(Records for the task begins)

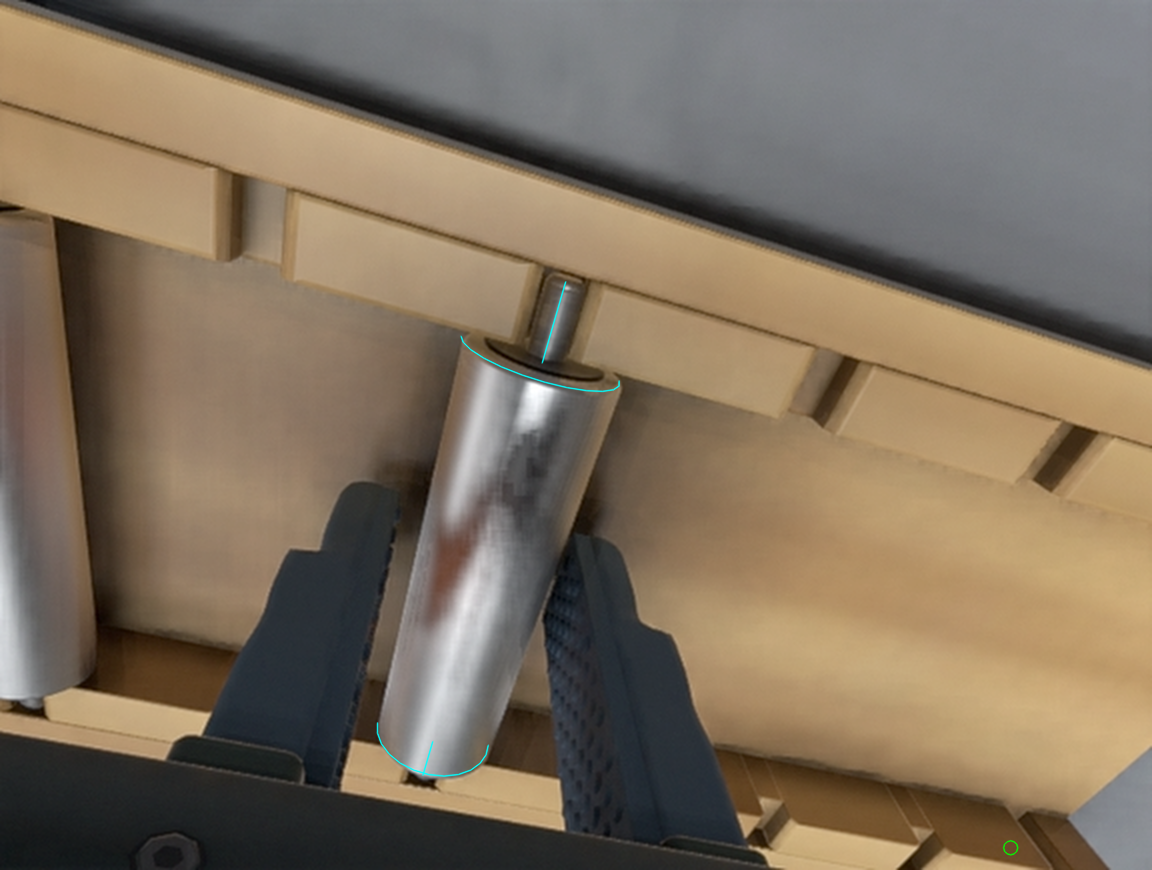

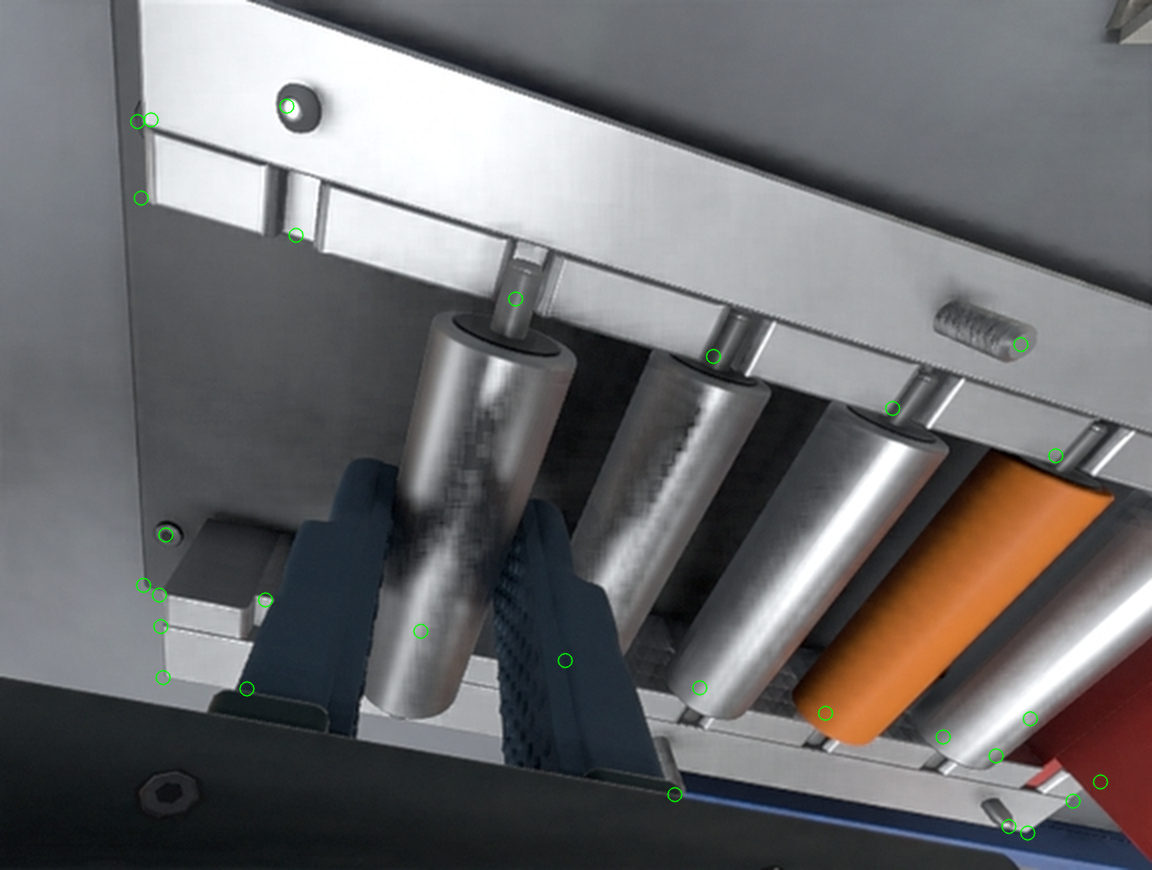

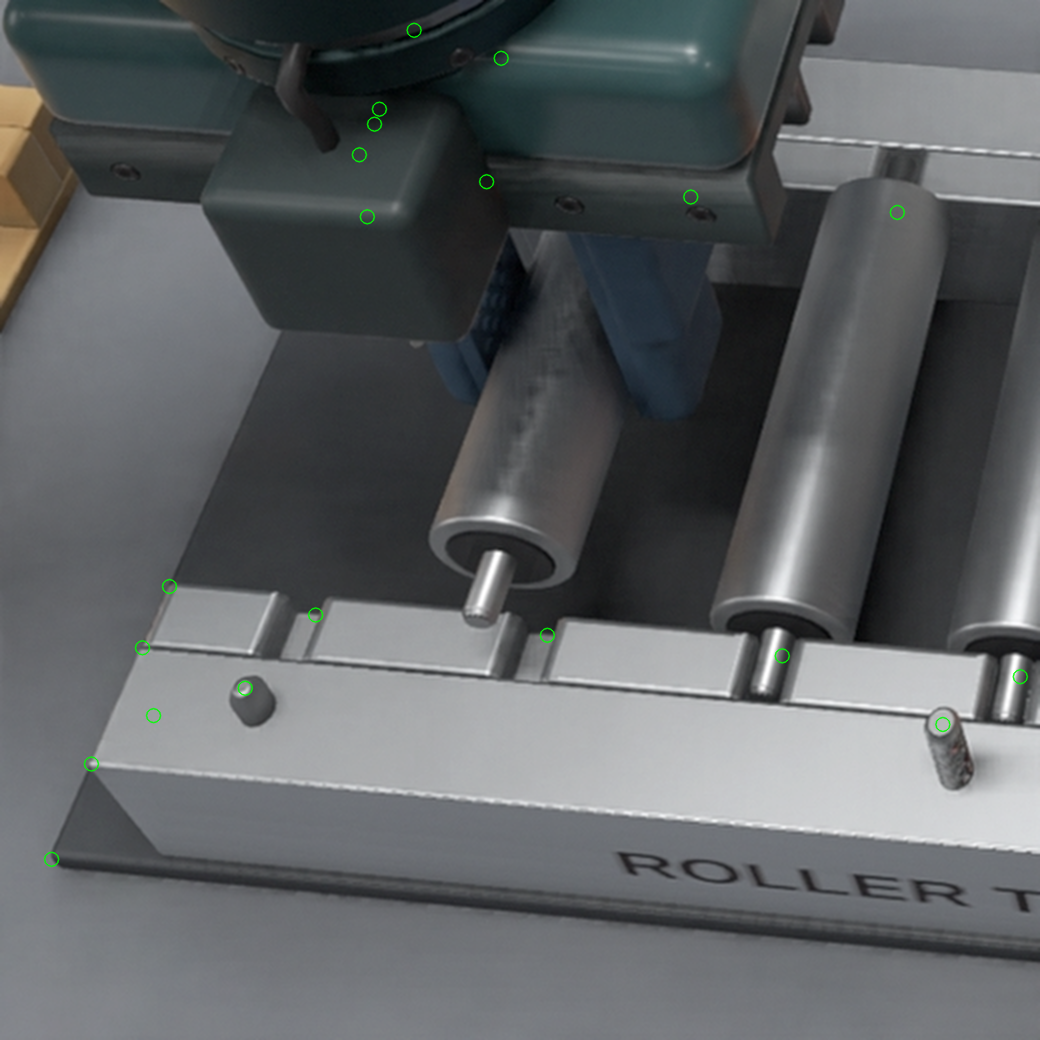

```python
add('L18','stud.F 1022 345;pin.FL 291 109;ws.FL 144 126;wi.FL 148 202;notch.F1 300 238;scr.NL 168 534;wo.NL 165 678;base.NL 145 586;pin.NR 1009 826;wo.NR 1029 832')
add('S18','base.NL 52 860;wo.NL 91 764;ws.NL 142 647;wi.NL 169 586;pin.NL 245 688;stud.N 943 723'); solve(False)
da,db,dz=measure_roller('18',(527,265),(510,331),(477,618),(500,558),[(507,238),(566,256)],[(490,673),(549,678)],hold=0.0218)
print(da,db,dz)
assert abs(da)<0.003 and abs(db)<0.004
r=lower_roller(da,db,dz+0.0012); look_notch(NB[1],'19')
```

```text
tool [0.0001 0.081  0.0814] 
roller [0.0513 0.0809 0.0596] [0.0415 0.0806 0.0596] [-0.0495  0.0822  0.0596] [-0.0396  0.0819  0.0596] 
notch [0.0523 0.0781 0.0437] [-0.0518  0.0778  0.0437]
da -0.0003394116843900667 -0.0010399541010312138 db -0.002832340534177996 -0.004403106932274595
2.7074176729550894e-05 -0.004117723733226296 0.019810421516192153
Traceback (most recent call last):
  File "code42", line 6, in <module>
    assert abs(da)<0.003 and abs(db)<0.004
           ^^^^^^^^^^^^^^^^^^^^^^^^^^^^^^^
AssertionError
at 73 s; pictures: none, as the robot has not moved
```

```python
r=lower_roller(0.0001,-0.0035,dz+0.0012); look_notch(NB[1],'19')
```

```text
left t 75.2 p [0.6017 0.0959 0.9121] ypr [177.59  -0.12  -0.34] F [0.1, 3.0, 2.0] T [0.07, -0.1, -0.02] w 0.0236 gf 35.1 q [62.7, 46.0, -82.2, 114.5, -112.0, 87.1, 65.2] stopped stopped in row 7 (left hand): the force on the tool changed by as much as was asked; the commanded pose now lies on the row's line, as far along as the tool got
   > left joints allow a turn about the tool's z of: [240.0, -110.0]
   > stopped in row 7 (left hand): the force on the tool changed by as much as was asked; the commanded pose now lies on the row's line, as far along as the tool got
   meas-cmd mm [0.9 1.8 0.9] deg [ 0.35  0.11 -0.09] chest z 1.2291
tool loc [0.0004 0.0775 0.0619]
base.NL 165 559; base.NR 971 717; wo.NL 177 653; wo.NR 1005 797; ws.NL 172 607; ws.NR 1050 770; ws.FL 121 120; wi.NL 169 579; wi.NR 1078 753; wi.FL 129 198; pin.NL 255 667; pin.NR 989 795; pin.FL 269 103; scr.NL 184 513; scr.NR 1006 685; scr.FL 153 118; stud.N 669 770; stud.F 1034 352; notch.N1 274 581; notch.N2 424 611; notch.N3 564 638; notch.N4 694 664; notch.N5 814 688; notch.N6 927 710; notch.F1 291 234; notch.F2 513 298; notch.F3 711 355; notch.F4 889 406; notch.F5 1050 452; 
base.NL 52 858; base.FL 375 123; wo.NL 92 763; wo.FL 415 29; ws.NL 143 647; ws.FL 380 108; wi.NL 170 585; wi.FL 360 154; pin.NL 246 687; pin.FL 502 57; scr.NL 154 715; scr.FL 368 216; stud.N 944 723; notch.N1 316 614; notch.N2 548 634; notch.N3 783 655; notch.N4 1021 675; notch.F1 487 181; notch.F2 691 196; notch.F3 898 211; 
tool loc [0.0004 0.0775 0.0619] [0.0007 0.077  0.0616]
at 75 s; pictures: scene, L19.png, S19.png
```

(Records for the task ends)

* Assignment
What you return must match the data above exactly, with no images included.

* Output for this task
```python
add('L18','stud.F 1022 345;pin.FL 291 109;ws.FL 144 126;wi.FL 148 202;notch.F1 300 238;scr.NL 168 534;wo.NL 165 678;base.NL 145 586;pin.NR 1009 826;wo.NR 1029 832')
add('S18','base.NL 52 860;wo.NL 91 764;ws.NL 142 647;wi.NL 169 586;pin.NL 245 688;stud.N 943 723'); solve(False)
da,db,dz=measure_roller('18',(527,265),(510,331),(477,618),(500,558),[(507,238),(566,256)],[(490,673),(549,678)],hold=0.0218)
print(da,db,dz)
assert abs(da)<0.003 and abs(db)<0.004
r=lower_roller(da,db,dz+0.0012); look_notch(NB[1],'19')
```

```text
tool [0.0001 0.081  0.0814] 
roller [0.0513 0.0809 0.0596] [0.0415 0.0806 0.0596] [-0.0495  0.0822  0.0596] [-0.0396  0.0819  0.0596] 
notch [0.0523 0.0781 0.0437] [-0.0518  0.0778  0.0437]
da -0.0003394116843900667 -0.0010399541010312138 db -0.002832340534177996 -0.004403106932274595
2.7074176729550894e-05 -0.004117723733226296 0.019810421516192153
Traceback (most recent call last):
  File "code42", line 6, in <module>
    assert abs(da)<0.003 and abs(db)<0.004
           ^^^^^^^^^^^^^^^^^^^^^^^^^^^^^^^
AssertionError
at 73 s; pictures: none, as the robot has not moved
```

```python
r=lower_roller(0.0001,-0.0035,dz+0.0012); look_notch(NB[1],'19')
```

```text
left t 75.2 p [0.6017 0.0959 0.9121] ypr [177.59  -0.12  -0.34] F [0.1, 3.0, 2.0] T [0.07, -0.1, -0.02] w 0.0236 gf 35.1 q [62.7, 46.0, -82.2, 114.5, -112.0, 87.1, 65.2] stopped stopped in row 7 (left hand): the force on the tool changed by as much as was asked; the commanded pose now lies on the row's line, as far along as the tool got
   > left joints allow a turn about the tool's z of: [240.0, -110.0]
   > stopped in row 7 (left hand): the force on the tool changed by as much as was asked; the commanded pose now lies on the row's line, as far along as the tool got
   meas-cmd mm [0.9 1.8 0.9] deg [ 0.35  0.11 -0.09] chest z 1.2291
tool loc [0.0004 0.0775 0.0619]
base.NL 165 559; base.NR 971 717; wo.NL 177 653; wo.NR 1005 797; ws.NL 172 607; ws.NR 1050 770; ws.FL 121 120; wi.NL 169 579; wi.NR 1078 753; wi.FL 129 198; pin.NL 255 667; pin.NR 989 795; pin.FL 269 103; scr.NL 184 513; scr.NR 1006 685; scr.FL 153 118; stud.N 669 770; stud.F 1034 352; notch.N1 274 581; notch.N2 424 611; notch.N3 564 638; notch.N4 694 664; notch.N5 814 688; notch.N6 927 710; notch.F1 291 234; notch.F2 513 298; notch.F3 711 355; notch.F4 889 406; notch.F5 1050 452; 
base.NL 52 858; base.FL 375 123; wo.NL 92 763; wo.FL 415 29; ws.NL 143 647; ws.FL 380 108; wi.NL 170 585; wi.FL 360 154; pin.NL 246 687; pin.FL 502 57; scr.NL 154 715; scr.FL 368 216; stud.N 944 723; notch.N1 316 614; notch.N2 548 634; notch.N3 783 655; notch.N4 1021 675; notch.F1 487 181; notch.F2 691 196; notch.F3 898 211; 
tool loc [0.0004 0.0775 0.0619] [0.0007 0.077  0.0616]
at 75 s; pictures: scene, L19.png, S19.png
```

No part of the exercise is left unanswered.